Kenya has been making significant progress towards achieving universal social protection for its citizens through the implementation of the Kenya Programme for Social Protection. The program has been supported by the joint SDG Fund, in partnership with the Kenyan government, the World Food Programme (WFP), UNICEF, the International Labour Organization (ILO), and the Food and Agriculture Organization of the United Nations (FAO) through the support of the joint SDG Fund.
The Kenya Programme for Social Protection built on the existing UN support to the Government of Kenya and focused on strengthening policy frameworks, delivery systems, and intersectoral linkages to achieve its goals.
According to the UN Resident Coordinator for Kenya, Dr. Stephen Jackson, social protection is crucial in promoting social justice, reducing poverty, and supporting economic growth. Despite Kenya's significant progress towards reducing poverty, the World Bank reports that the country still faces significant inequality and social exclusion. Vulnerable groups such as children, women, the elderly, and people living with disabilities are more likely to be living in poverty and facing social exclusion. Thus, social protection programs are essential in ensuring that these groups have access to basic needs such as healthcare, education, and housing.

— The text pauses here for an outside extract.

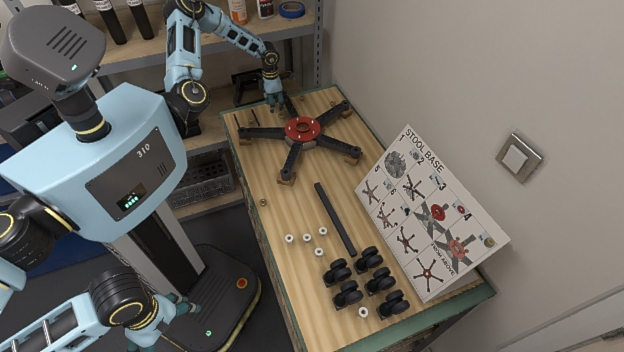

Dr. Jackson further explained, "Through these immediate results, the partnership has demonstrated the potential benefits of investing in inclusive social protection. The program has achieved significant milestones, including the development of viable policy options for strengthening an inclusive social protection system and the feasibility study for the introduction of a maternity benefit."
The Joint SDG Fund, Kenya Programme for Social Protection, has not only achieved significant milestones in scaling up social protection coverage but also in enhancing gender-responsive integration and strengthening national capacities. The program has designed integrated models targeting key interest groups and adapted management information systems to facilitate linkages between universal social protection and socioeconomic-specific interventions.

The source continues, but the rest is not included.